You say in the doc here that with the long argument we can use \n to go to the next line.

However, when I did this the help print the "\n" rather than going to the next line.

After trying in my terminal I saw for printf "%s\n" "\nsalut" that the \n in the first string is used as new line and the one in the second string is printed as "\n"

[matejak]

You are right, the behavior does not match. The solution to the problem is not so straightforward as using echo -e is not portable and the (documented) behavior when passing the string as the first arg to printf is also not good as it makes weird things if your help string contains the percent % sign. I will figure something out though.

[Morikko]

I found something that looks good from that stack question.
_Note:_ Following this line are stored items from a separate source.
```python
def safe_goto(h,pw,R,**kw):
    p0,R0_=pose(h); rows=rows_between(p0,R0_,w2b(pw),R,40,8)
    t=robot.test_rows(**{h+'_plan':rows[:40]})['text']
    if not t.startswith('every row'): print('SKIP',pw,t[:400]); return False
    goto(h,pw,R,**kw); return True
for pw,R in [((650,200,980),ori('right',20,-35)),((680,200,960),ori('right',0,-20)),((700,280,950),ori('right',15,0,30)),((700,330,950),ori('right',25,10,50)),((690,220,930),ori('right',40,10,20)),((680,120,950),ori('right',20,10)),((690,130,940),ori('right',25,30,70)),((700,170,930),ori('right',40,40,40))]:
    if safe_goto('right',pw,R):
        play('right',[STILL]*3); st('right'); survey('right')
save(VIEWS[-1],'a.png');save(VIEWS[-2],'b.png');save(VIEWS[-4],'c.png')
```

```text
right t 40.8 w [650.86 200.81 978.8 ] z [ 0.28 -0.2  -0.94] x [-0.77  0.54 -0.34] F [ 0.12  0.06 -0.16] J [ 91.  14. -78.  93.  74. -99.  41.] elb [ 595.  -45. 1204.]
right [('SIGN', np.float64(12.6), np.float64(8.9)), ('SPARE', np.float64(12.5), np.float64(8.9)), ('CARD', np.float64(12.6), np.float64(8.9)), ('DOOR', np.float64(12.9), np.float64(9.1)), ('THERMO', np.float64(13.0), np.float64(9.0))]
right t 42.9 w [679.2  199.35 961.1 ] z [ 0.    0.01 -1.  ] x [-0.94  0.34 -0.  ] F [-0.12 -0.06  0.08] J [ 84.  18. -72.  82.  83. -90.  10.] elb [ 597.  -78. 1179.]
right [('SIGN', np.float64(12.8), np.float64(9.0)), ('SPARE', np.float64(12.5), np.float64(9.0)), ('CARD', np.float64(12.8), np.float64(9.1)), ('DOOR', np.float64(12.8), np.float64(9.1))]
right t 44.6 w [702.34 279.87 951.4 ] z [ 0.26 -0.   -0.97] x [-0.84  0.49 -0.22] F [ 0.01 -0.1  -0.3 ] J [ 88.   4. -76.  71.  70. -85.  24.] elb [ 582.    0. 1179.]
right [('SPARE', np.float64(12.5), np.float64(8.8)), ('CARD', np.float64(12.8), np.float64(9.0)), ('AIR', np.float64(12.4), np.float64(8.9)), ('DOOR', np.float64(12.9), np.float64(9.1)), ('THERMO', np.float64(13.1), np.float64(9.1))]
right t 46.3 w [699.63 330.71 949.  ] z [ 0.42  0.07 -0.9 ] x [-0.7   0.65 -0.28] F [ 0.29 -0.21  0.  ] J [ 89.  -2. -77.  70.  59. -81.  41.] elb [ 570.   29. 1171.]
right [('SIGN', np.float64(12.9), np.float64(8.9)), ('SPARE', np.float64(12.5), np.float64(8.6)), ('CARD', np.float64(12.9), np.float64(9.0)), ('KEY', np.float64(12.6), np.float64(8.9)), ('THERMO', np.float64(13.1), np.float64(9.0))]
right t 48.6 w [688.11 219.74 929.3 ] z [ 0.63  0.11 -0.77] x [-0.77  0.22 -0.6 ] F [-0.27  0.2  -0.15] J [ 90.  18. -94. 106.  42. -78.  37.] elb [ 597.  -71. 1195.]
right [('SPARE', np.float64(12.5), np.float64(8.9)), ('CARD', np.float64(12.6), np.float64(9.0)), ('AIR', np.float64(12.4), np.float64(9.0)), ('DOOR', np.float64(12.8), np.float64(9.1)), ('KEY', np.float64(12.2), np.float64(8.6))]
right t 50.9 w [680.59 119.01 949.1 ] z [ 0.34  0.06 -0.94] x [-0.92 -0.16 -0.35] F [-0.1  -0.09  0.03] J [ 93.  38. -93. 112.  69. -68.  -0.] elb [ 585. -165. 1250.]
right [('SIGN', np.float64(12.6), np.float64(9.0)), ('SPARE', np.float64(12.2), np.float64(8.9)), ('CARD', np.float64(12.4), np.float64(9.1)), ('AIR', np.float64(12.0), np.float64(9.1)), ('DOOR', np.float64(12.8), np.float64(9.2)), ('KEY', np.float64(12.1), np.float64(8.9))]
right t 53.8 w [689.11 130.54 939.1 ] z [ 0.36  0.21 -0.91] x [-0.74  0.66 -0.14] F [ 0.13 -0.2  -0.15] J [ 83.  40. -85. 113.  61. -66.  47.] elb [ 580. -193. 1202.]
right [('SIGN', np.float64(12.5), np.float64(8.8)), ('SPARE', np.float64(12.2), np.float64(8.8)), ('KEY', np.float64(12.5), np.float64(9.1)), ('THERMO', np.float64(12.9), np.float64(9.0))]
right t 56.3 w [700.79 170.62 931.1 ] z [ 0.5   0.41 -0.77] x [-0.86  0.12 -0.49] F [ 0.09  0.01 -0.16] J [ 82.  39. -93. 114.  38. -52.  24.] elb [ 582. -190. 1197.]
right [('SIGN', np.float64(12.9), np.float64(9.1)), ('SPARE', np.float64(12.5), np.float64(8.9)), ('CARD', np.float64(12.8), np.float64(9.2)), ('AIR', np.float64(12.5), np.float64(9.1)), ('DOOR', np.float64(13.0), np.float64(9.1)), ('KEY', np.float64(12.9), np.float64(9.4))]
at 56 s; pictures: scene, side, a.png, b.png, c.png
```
A solution might be to replace: printf "\n%s\n" "My long help description\nAnd so on..." with printf "\n%s\n" $'My long help description\nAnd so on...'

[matejak]

This looks damn good. The tricky part is the need of having $'foo\nbar', but $"foo\nbar" doesn't work, which is bad in case one needs to format stuff s.a. "option blah (default: 'blabla')" (or even default: '$my_default', which allows for having the default as a value of a Bash variable). However, I see the potential here, it is enough to quote the long help description.

[Morikko]

Yes I see.. Probably for those cases you will need to manage a different code at the generation time. Only text --> Quote style --> $'my\ntext' Variable (start with $) --> Double quote style --> "$variable" Text with <'> --> Escape the <'> --> $'my\'text'\'

And you can combine strategy: essai=ligne2; printf "%s\n" $'ligne1\nligne1.5\n'"$essai"$'\nligne\'3\''

More complicated to implement for sure but will manage (almost) all cases!

[matejak]

I see, there would be an issue with words s.a. don't, where backticks need to be escaped. In this case, I find it easier to substitute \n to literal newlines, that should work.